3 Selon le site spécialisé Géoconfluence (2018) la métropolisation désigne le mouvement de concentration de populations, d’activités, de valeur dans des ensembles urbains de grande taille. Comme processus, il doit son ampleur et son originalité à la concentration spatiale des fonctions stratégiques du nouveau système productif. Le mode d’inscription du processus de métropolisation peut varier suivant que l’on soit au Nord ou au Sud. En l’inscrivant dans les réseaux de l’économie mondiale, la métropolisation modifie l’ancrage local, régional ou national d’une ville. Il est question d’un processus multiscalaire : à l’échelle mondiale, il tend à renforcer les hiérarchies urbaines en faveur des grandes villes ; à l’échelle métropolitaine, on assiste à des dynamiques sociales et spatiales différenciées de fragmentation et de ségrégation. L’on doit noter que l’emploi du terme a été imparti au prime abord au pays du Nord. En d’autres termes, le concept a été élaboré a propos des terrains du Nord. N’a-t-il pas son applicabilité aux terrains du Sud, voire de Port-au-Prince. Selon Guy di Méo (2010, cité par Darbouze et al. 2018) les grandes agglomérations du Sud présentent cependant des caractéristiques spécifiques d’une « métropolisation paradoxale » qui se manifestent par l’accroissement des inégalités, la ségrégation socio-spatiale, mais aussi l’innovation. En Asie, en Afrique ou en Amérique latine ou dans les Caraïbes, certains pays voient leur territoire se disloquer et se fragmenter en micro-espaces apparemment déconnectés les uns aux autres. Devant leur poids grandissant à la mondialisation, ces métropoles du Sud sont insérées dans des réseaux de villes, parfois régionaux mais souvent dominés sur le plan économique par le Nord.

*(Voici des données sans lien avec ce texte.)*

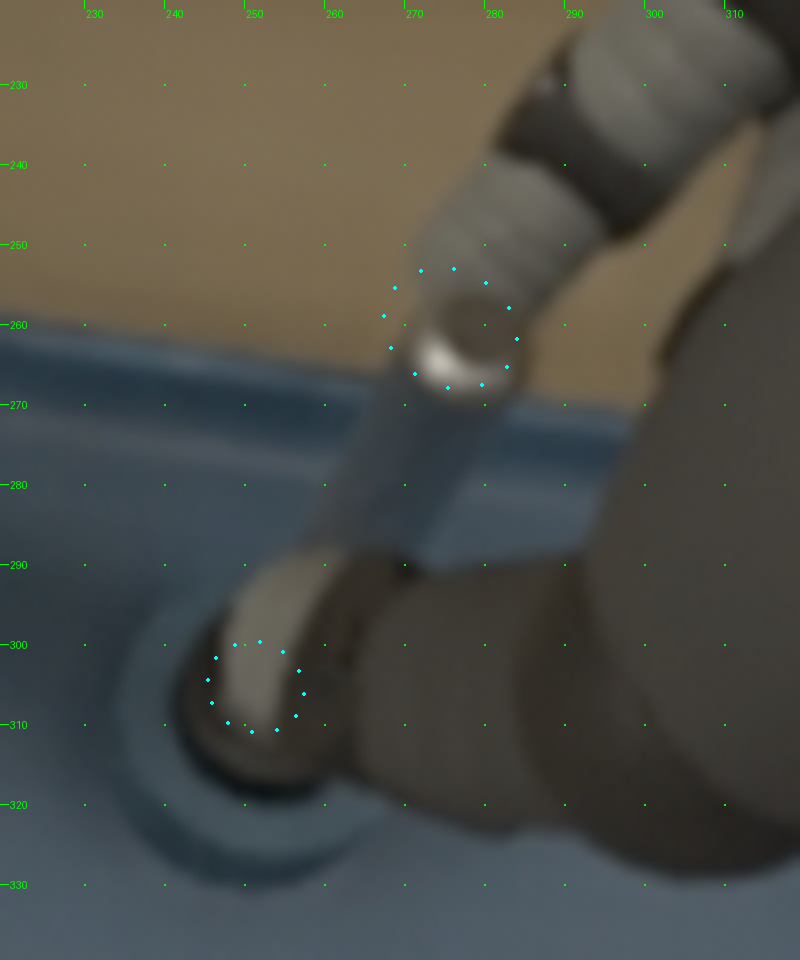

On parle du couple métropolisation-bidonvilisation pour expliquer la non-linéarité du développement au Sud. Ces disparités sociales et spatiales sont liées au fait que la ville ne peut pas fournir du travail et un logement a tout le monde. Les « sans » des métropoles n’ont pas le choix que la débrouille pour leur survie. Elle prend chair entre autres dans l’auto-construction de logement et l’économie populaire.
4 Cet état dégradation de la trame urbaine de la capitale est la conséquence d’un manque de souci spatial d’ensemble car bien des initiatives urbanistiques ont été mise en branle mais sans aucune viabilité (Tamru et Milian, 2018 :12). La loi du 19 mai 1963 obligeant toutes les communes de plus de 2 000 habitants à l’élaboration d’un projet d’aménagement, d’embellissent et d’extension ou la création de la direction de l’aménagement du territoire et de la protection de l’environnement dans les années 70, la loi de 1982 mettant l’emphase sur les régions sont entre autres mesures visant à mettre en œuvre une certaine planification urbaine mais sans véritable matérialisation. Il existe aussi une structure devant s’occuper de la question du logement en l’occurrence l’Unité de Construction de Logements et de Bâtiments Publics depuis 2012, toutefois les résultats tardent à venir.